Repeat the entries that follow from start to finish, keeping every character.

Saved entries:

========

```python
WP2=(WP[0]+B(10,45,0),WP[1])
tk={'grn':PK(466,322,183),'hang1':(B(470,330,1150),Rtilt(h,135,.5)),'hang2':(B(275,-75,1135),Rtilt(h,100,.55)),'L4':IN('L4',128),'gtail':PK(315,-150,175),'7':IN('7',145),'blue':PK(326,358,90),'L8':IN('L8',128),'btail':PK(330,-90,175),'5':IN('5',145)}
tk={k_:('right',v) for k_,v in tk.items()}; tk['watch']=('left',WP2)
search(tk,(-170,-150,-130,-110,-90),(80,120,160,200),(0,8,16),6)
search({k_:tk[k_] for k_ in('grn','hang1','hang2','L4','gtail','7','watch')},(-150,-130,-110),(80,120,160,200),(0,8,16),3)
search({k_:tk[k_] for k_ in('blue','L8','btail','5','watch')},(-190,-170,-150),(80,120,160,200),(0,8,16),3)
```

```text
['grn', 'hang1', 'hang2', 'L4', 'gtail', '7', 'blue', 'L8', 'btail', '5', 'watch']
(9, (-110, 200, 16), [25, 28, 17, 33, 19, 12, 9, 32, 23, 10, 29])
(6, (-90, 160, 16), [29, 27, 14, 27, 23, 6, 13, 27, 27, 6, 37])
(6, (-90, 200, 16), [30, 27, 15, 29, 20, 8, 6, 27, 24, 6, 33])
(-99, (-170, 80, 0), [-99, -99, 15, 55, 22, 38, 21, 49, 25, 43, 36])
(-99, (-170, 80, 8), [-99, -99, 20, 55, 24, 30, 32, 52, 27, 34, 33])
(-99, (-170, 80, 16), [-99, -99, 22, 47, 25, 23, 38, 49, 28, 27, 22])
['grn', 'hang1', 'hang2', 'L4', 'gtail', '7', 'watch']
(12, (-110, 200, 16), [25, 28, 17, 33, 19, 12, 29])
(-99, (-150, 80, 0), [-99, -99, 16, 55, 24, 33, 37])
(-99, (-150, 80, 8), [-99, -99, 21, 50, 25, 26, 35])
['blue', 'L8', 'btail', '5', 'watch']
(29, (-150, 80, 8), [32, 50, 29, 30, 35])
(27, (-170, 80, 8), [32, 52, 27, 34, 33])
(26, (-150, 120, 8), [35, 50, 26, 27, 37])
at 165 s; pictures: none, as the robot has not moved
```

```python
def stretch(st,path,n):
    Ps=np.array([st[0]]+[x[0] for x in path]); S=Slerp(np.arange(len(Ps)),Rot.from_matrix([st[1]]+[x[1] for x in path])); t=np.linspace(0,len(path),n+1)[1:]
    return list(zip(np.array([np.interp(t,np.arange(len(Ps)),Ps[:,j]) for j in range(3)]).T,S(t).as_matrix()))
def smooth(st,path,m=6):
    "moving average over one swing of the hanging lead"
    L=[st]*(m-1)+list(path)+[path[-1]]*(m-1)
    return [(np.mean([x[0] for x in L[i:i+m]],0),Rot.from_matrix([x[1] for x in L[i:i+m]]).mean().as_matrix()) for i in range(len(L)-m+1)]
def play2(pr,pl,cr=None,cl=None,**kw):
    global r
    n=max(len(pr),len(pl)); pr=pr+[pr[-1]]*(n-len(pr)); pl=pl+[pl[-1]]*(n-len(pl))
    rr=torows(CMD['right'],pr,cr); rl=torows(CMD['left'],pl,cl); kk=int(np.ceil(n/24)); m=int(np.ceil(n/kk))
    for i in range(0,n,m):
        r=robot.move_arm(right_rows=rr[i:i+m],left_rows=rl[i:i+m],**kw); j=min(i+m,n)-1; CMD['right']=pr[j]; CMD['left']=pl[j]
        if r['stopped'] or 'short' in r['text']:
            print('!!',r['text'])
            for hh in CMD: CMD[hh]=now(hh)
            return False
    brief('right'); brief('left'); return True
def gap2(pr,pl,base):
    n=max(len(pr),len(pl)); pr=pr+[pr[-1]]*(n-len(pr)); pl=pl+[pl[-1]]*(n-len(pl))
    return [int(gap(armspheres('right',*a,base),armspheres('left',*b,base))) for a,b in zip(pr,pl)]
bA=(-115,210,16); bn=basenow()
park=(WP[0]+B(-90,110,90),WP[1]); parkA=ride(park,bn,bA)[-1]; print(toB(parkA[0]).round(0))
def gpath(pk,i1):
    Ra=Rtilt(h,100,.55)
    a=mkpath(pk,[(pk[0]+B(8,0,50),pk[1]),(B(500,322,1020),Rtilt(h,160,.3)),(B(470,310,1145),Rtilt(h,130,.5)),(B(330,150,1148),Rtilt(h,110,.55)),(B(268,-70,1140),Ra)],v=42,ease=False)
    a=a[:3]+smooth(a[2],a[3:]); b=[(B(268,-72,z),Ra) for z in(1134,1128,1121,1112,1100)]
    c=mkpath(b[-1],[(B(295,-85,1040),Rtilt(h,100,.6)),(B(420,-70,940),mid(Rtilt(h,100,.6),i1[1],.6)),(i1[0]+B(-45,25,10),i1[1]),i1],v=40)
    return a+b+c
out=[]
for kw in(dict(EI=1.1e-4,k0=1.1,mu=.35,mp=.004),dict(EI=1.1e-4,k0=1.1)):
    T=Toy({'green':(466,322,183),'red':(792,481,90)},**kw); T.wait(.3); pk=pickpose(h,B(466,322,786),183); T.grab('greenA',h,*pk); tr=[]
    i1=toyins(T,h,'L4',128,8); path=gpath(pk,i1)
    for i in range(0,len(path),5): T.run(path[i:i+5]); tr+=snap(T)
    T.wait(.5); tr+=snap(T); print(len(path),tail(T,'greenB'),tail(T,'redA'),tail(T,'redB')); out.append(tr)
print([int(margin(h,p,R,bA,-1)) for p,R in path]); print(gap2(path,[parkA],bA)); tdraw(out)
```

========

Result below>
```python
WP2=(WP[0]+B(10,45,0),WP[1])
tk={'grn':PK(466,322,183),'hang1':(B(470,330,1150),Rtilt(h,135,.5)),'hang2':(B(275,-75,1135),Rtilt(h,100,.55)),'L4':IN('L4',128),'gtail':PK(315,-150,175),'7':IN('7',145),'blue':PK(326,358,90),'L8':IN('L8',128),'btail':PK(330,-90,175),'5':IN('5',145)}
tk={k_:('right',v) for k_,v in tk.items()}; tk['watch']=('left',WP2)
search(tk,(-170,-150,-130,-110,-90),(80,120,160,200),(0,8,16),6)
search({k_:tk[k_] for k_ in('grn','hang1','hang2','L4','gtail','7','watch')},(-150,-130,-110),(80,120,160,200),(0,8,16),3)
search({k_:tk[k_] for k_ in('blue','L8','btail','5','watch')},(-190,-170,-150),(80,120,160,200),(0,8,16),3)
```

```text
['grn', 'hang1', 'hang2', 'L4', 'gtail', '7', 'blue', 'L8', 'btail', '5', 'watch']
(9, (-110, 200, 16), [25, 28, 17, 33, 19, 12, 9, 32, 23, 10, 29])
(6, (-90, 160, 16), [29, 27, 14, 27, 23, 6, 13, 27, 27, 6, 37])
(6, (-90, 200, 16), [30, 27, 15, 29, 20, 8, 6, 27, 24, 6, 33])
(-99, (-170, 80, 0), [-99, -99, 15, 55, 22, 38, 21, 49, 25, 43, 36])
(-99, (-170, 80, 8), [-99, -99, 20, 55, 24, 30, 32, 52, 27, 34, 33])
(-99, (-170, 80, 16), [-99, -99, 22, 47, 25, 23, 38, 49, 28, 27, 22])
['grn', 'hang1', 'hang2', 'L4', 'gtail', '7', 'watch']
(12, (-110, 200, 16), [25, 28, 17, 33, 19, 12, 29])
(-99, (-150, 80, 0), [-99, -99, 16, 55, 24, 33, 37])
(-99, (-150, 80, 8), [-99, -99, 21, 50, 25, 26, 35])
['blue', 'L8', 'btail', '5', 'watch']
(29, (-150, 80, 8), [32, 50, 29, 30, 35])
(27, (-170, 80, 8), [32, 52, 27, 34, 33])
(26, (-150, 120, 8), [35, 50, 26, 27, 37])
at 165 s; pictures: none, as the robot has not moved
```

```python
def stretch(st,path,n):
    Ps=np.array([st[0]]+[x[0] for x in path]); S=Slerp(np.arange(len(Ps)),Rot.from_matrix([st[1]]+[x[1] for x in path])); t=np.linspace(0,len(path),n+1)[1:]
    return list(zip(np.array([np.interp(t,np.arange(len(Ps)),Ps[:,j]) for j in range(3)]).T,S(t).as_matrix()))
def smooth(st,path,m=6):
    "moving average over one swing of the hanging lead"
    L=[st]*(m-1)+list(path)+[path[-1]]*(m-1)
    return [(np.mean([x[0] for x in L[i:i+m]],0),Rot.from_matrix([x[1] for x in L[i:i+m]]).mean().as_matrix()) for i in range(len(L)-m+1)]
def play2(pr,pl,cr=None,cl=None,**kw):
    global r
    n=max(len(pr),len(pl)); pr=pr+[pr[-1]]*(n-len(pr)); pl=pl+[pl[-1]]*(n-len(pl))
    rr=torows(CMD['right'],pr,cr); rl=torows(CMD['left'],pl,cl); kk=int(np.ceil(n/24)); m=int(np.ceil(n/kk))
    for i in range(0,n,m):
        r=robot.move_arm(right_rows=rr[i:i+m],left_rows=rl[i:i+m],**kw); j=min(i+m,n)-1; CMD['right']=pr[j]; CMD['left']=pl[j]
        if r['stopped'] or 'short' in r['text']:
            print('!!',r['text'])
            for hh in CMD: CMD[hh]=now(hh)
            return False
    brief('right'); brief('left'); return True
def gap2(pr,pl,base):
    n=max(len(pr),len(pl)); pr=pr+[pr[-1]]*(n-len(pr)); pl=pl+[pl[-1]]*(n-len(pl))
    return [int(gap(armspheres('right',*a,base),armspheres('left',*b,base))) for a,b in zip(pr,pl)]
bA=(-115,210,16); bn=basenow()
park=(WP[0]+B(-90,110,90),WP[1]); parkA=ride(park,bn,bA)[-1]; print(toB(parkA[0]).round(0))
def gpath(pk,i1):
    Ra=Rtilt(h,100,.55)
    a=mkpath(pk,[(pk[0]+B(8,0,50),pk[1]),(B(500,322,1020),Rtilt(h,160,.3)),(B(470,310,1145),Rtilt(h,130,.5)),(B(330,150,1148),Rtilt(h,110,.55)),(B(268,-70,1140),Ra)],v=42,ease=False)
    a=a[:3]+smooth(a[2],a[3:]); b=[(B(268,-72,z),Ra) for z in(1134,1128,1121,1112,1100)]
    c=mkpath(b[-1],[(B(295,-85,1040),Rtilt(h,100,.6)),(B(420,-70,940),mid(Rtilt(h,100,.6),i1[1],.6)),(i1[0]+B(-45,25,10),i1[1]),i1],v=40)
    return a+b+c
out=[]
for kw in(dict(EI=1.1e-4,k0=1.1,mu=.35,mp=.004),dict(EI=1.1e-4,k0=1.1)):
    T=Toy({'green':(466,322,183),'red':(792,481,90)},**kw); T.wait(.3); pk=pickpose(h,B(466,322,786),183); T.grab('greenA',h,*pk); tr=[]
    i1=toyins(T,h,'L4',128,8); path=gpath(pk,i1)
    for i in range(0,len(path),5): T.run(path[i:i+5]); tr+=snap(T)
    T.wait(.5); tr+=snap(T); print(len(path),tail(T,'greenB'),tail(T,'redA'),tail(T,'redB')); out.append(tr)
print([int(margin(h,p,R,bA,-1)) for p,R in path]); print(gap2(path,[parkA],bA)); tdraw(out)
```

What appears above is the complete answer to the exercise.